Kenan Hadžić

Personal information
- Date of birth: 7 May 1994 (age 32)
- Place of birth: Pula, Croatia
- Height: 1.83 m (6 ft 0 in)
- Position: Right-back

Youth career
- –2006: Vodnjan
- 2006–2007: Istra 1961
- 2007–2008: Vodnjan
- 2008–2012: Istra 1961
- 2013: → Rovinj (loan)

Senior career*
- Years: Team / Apps / (Gls)
- 2013–2018: Istra 1961 / 39 / (1)
- 2013: → Rovinj (loan) / 10 / (0)
- 2013–2014: → Rovinj (loan) / 22 / (0)
- 2014–2015: → Istra 1961 B / 14 / (3)
- 2018: Željezničar Sarajevo / 7 / (0)
- 2019: Swift Hesperange / 11 / (0)

= Kenan Hadžić =

Croatian footballer (born 1994)

Kenan Hadžić (born 7 May 1994) is a Croatian footballer who plays as a right-back.

==Career==
Hadžić started training football at his local club in Vodnjan before moving on to the Istra 1961 academy in 2006 for the first time. He signed his first contract for the club at the beginning of 2013, before being loaned out to NK Rovinj, where he played at the same time for the third-tier senior and the second-tier U19 team.

Returning to Istra 1961 in the summer of 2013, he made his first-team debut in a 3–1 away loss against Dinamo Zagreb on 31 August 2013. He was, however, loaned out for a further season at NK Rovinj. During the 2014–15 season, he captained Istra 1961's reserve team.

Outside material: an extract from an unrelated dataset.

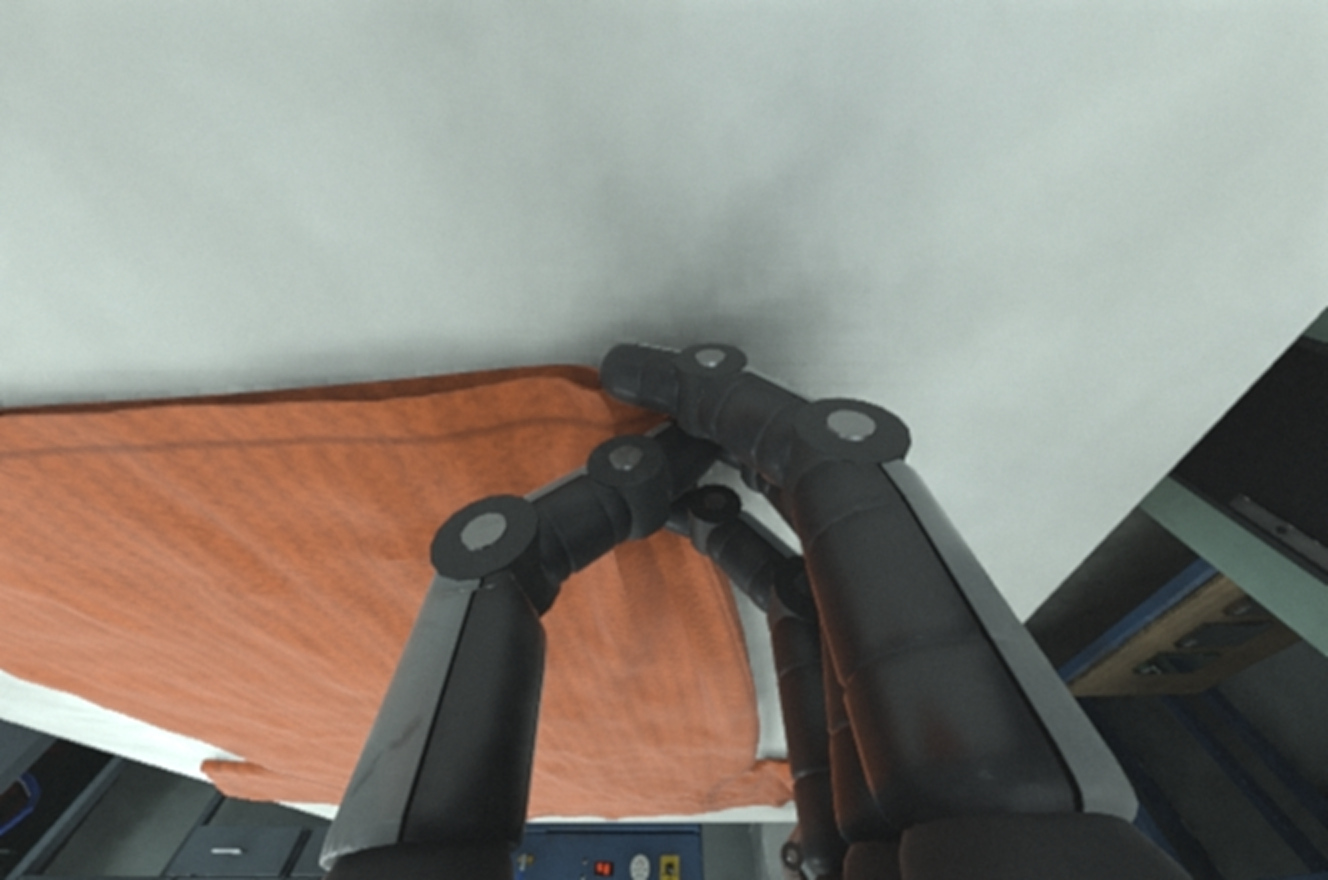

Hadžić scored his first goal for Istra 1961 in a 1–0 home win against Slaven Belupo on 8 September 2017, ensuring his club's first win of the season. In January 2018 he left Istra.

On 22 January 2018, Hadžić signed with Premier League of Bosnia and Herzegovina club Željezničar Sarajevo. In May 2018, he won the 2017–18 Bosnian Cup with Željezničar. On 18 June 2018, Hadžić left Željezničar.

On 31 January 2019, Hadžić moved to Luxembourg and joined Swift Hesperange in the Luxembourg Division of Honour.